1. Place rack in center of oven. Preheat oven to 350 degrees. In a large bowl, stir together cake flour, 1 cup granulated sugar, baking powder, salt and coconut until combined.
Give coconut milk a good shake and open the can. In a bowl, whisk together 1 cup of the coconut milk with the coconut cream, 8 egg yolks and the vanilla.
2. Using an electric mixer fitted with whisk attachment, beat egg whites on medium speed until frothy, 1-2 minutes. Slowly add remaining sugar (1c) to egg whites. Continue to whisk until egg whites are a bit glossy and hold a soft peak when you raise whisk, 2-3 minutes more.
3. Make a well in center of dry ingredients, then pour coconut-milk mixture into well. Use a rubber spatula to stir until well combined. Add a few large spoonfuls of beaten egg whites to the batter and fold in using a rubber spatula. This will “loosen” the batter and make it easier to fold in the remaining whites and keep the cake very lofty. Add remaining egg whites and fold in gently until well combined.

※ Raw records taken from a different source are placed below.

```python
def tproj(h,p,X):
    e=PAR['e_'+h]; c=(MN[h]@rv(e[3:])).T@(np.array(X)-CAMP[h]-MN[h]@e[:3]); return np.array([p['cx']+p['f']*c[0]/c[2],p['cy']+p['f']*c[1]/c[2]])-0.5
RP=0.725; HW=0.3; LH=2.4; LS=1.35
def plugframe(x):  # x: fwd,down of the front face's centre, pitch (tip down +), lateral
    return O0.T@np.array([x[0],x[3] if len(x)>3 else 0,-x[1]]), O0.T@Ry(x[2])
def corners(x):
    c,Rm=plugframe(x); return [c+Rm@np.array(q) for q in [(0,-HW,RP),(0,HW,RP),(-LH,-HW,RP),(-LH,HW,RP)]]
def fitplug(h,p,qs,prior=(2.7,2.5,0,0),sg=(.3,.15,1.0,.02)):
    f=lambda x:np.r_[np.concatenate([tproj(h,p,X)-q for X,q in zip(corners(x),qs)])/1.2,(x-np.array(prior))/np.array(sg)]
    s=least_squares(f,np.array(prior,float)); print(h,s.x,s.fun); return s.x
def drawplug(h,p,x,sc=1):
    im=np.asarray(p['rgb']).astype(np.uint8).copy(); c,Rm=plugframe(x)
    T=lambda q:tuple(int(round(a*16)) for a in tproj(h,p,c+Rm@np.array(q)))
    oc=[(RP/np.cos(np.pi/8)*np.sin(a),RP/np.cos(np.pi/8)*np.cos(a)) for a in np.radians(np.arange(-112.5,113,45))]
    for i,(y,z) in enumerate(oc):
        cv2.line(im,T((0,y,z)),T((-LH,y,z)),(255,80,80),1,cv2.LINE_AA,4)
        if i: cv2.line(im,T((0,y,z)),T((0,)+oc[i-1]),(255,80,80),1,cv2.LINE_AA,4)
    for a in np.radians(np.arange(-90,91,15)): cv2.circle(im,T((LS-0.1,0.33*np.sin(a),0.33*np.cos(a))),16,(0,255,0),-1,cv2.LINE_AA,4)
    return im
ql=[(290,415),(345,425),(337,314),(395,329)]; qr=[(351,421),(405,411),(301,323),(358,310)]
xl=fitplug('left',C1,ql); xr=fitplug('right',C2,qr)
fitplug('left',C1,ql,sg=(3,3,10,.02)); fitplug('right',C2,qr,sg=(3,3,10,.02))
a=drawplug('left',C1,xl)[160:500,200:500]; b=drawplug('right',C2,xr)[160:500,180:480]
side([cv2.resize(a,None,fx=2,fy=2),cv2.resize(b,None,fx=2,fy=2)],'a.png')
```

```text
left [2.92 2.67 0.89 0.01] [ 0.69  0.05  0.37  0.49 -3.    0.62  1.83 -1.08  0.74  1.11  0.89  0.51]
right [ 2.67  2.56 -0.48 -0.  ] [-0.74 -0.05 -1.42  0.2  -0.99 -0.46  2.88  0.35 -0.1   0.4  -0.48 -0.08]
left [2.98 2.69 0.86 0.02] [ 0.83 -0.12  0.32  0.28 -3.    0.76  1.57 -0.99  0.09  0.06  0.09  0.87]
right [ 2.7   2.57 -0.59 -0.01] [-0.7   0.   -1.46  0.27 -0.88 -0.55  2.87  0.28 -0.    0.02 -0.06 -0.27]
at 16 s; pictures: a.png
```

4. Use a rubber spatula to scrape batter into a 10-inch ungreased tube pan with a removable bottom. Bake cake until it is pale golden and springs back when you poke it at the center, 45 minutes. Remove from oven and let cool in pan, upside down, on a wire rack supported by the inner tube. When cake is cool, run a knife around sides to slip off pan, then along tube and bottom to loosen cake. Quickly invert onto a plate and then flip it right-side up onto a serving plate
5. Make glaze: In a bowl, whisk together the confectioner’s sugar, a pinch of salt, the coconut milk and coconut rum to a somewhat thick, but pourable consistency.
6. Spoon glaze over top and sides of cake, allowing extra to drip off. Sprinkle with toasted coconut and serve.